If a business is tasked with building a national airline, processing cocoa at scale, or assembling vehicles, it must meet strict timelines and output requirements. Companies that perform well should receive more support, and those that fall short should face penalties automatically.
This, he explains, would send a signal that in Ghana’s new system, performance wins, not connections.
He says, “If a firm receives a mandate to build a national airline, process cocoa, assemble vehicles, or develop steel capacity, it must also accept binding targets. Missed targets would trigger automatic penalties. Achieving targets would unlock more support. The public would see a government that rewards output, not connections.”
Protect Businesses from Sudden Political Interference
Dr. Kwapong further recounts that one of the biggest fears of Ghanaian businesses is unpredictability. Sudden taxes, abrupt changes in regulations, and shifting contract terms make long-term investment risky.
He argues that Ghana must build a stable commercial environment where contracts mean something, regulations are consistent, and businesses can plan across decades. Without this stability, even the most ambitious entrepreneur will hesitate to invest at scale.
Predictability, he says, is as important as capital, and Ghana must deliver both.

Rewrite the National Narrative Around Domestic Firms
The final step, according to Dr. Kwapong, is emotional and cultural. He says Ghana must change the way it talks about local businesses. Instead of treating successful firms as suspicious, the government and society should view them as national assets.
He suggests celebrating companies that meet their targets, publishing performance data openly, and showing Ghanaians that supporting local businesses is not charity, it is an investment in national strength.

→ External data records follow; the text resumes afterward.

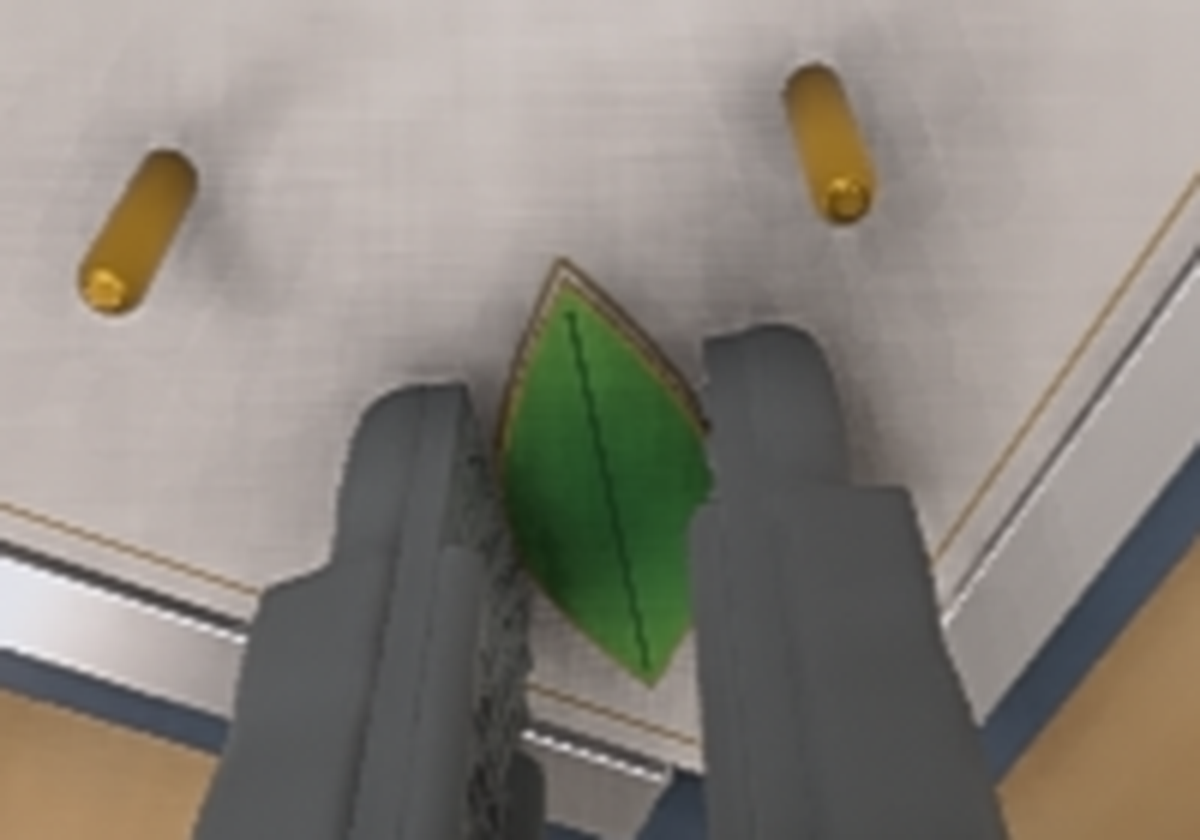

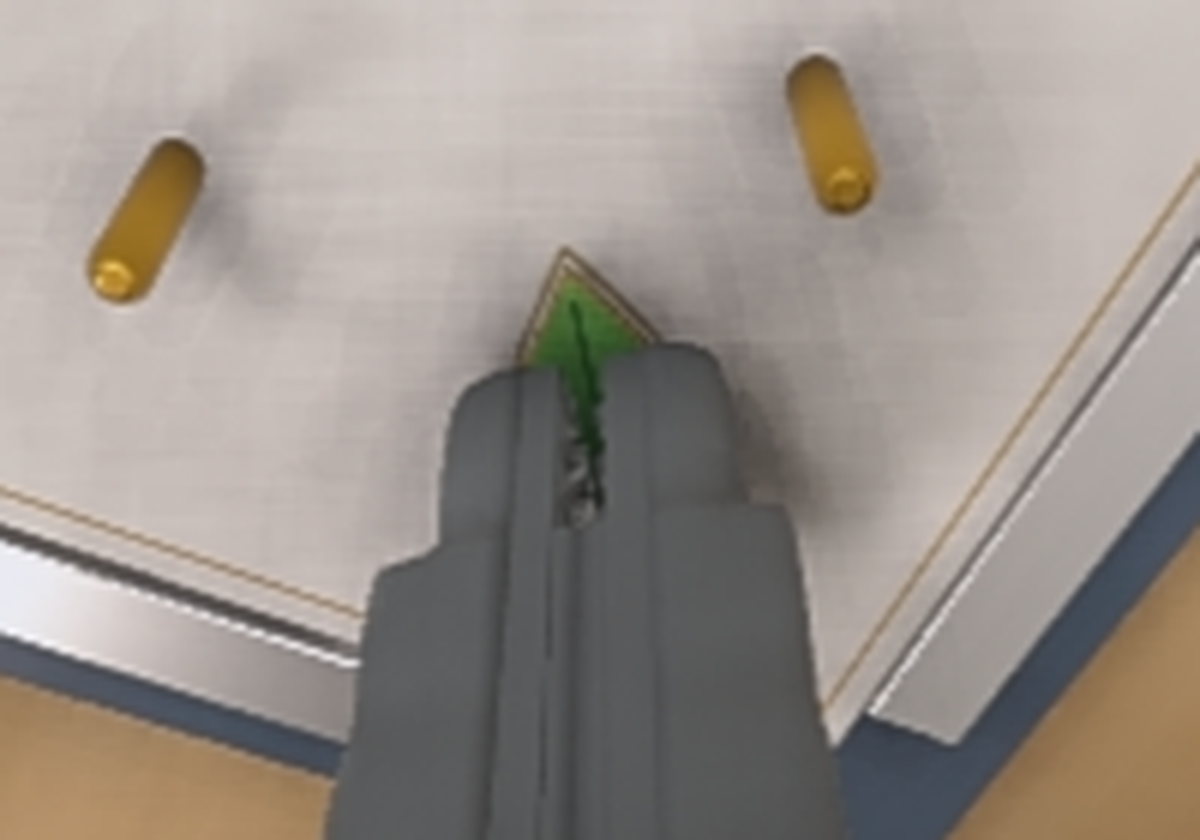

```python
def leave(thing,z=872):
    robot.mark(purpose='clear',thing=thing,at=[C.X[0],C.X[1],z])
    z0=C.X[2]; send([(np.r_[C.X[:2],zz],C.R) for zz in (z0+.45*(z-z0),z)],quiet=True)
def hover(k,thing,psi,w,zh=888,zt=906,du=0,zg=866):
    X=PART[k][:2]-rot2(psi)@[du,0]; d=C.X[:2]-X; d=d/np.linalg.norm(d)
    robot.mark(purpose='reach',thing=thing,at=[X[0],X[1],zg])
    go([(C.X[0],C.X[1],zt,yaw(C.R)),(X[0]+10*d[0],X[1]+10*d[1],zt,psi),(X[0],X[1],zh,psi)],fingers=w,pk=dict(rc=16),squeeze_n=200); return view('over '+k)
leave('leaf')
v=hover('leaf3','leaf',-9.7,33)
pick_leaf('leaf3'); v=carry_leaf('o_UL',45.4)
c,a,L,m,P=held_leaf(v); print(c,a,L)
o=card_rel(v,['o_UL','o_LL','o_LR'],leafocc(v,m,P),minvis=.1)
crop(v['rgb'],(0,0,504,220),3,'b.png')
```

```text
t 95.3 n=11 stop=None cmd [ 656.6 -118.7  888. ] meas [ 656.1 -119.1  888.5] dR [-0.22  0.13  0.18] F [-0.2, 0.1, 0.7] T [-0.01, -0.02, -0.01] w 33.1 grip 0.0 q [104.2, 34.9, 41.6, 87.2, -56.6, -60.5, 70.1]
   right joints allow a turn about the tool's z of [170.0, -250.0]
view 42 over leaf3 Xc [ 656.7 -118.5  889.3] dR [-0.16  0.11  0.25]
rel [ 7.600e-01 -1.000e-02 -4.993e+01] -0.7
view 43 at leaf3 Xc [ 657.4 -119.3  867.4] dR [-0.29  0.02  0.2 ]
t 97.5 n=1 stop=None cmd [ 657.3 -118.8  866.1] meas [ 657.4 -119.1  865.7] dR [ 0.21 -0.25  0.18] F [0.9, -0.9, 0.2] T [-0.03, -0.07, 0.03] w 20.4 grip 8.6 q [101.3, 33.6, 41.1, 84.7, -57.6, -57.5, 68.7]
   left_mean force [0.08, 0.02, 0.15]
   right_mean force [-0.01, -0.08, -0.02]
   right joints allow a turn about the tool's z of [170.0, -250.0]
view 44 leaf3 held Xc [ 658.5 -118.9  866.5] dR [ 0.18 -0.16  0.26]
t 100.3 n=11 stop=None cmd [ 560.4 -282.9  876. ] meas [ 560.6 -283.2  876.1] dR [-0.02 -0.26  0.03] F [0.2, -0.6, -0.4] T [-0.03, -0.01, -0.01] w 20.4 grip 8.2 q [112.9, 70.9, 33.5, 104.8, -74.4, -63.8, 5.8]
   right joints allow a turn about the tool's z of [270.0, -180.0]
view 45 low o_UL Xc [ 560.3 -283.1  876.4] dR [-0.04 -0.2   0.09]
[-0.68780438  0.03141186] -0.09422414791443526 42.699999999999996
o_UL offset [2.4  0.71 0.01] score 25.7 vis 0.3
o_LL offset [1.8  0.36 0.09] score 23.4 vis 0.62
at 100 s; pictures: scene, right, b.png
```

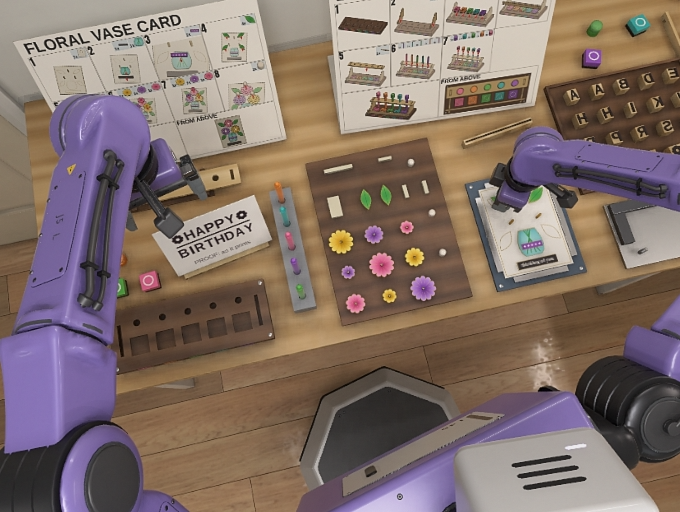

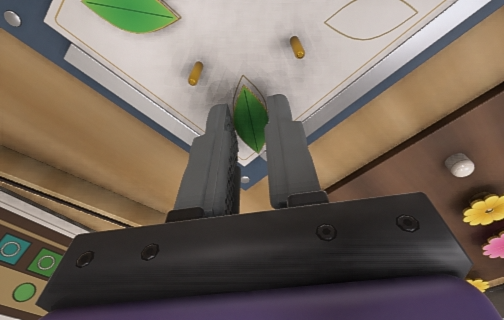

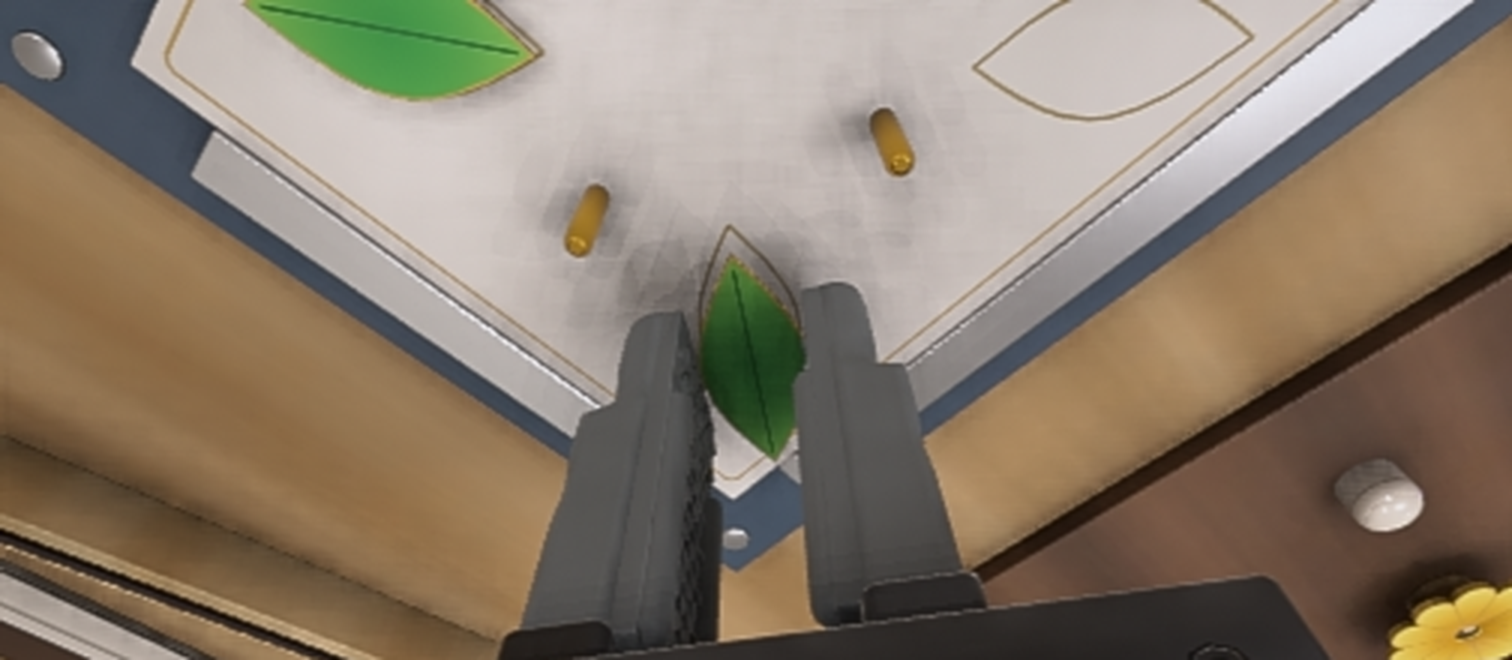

Countries like South Korea turned their giants into symbols of national pride. Ghana, he says, can do the same.
“Government can change this tone by making performance data public, celebrating firms that hit their targets and demonstrating, through visible results, that support to local companies is not a gift but an investment in national capacity,” he added.
A Call for Courage
Dr. Kwapong insists that Ghana already has capable entrepreneurs, what he describes as “the raw material” for industrialization. The real work lies with the state to create a system that channels its potential into national development.
He warns that if Ghana fails to act, the country may one day rely on imported industrialists, while its own children work as subordinates on their own soil.
However, if Ghana builds a fair, disciplined, and transparent partnership system, he believes the country can finally do what other nations did decades ago: transform today’s imperfect entrepreneurs into the builders of a powerful modern economy.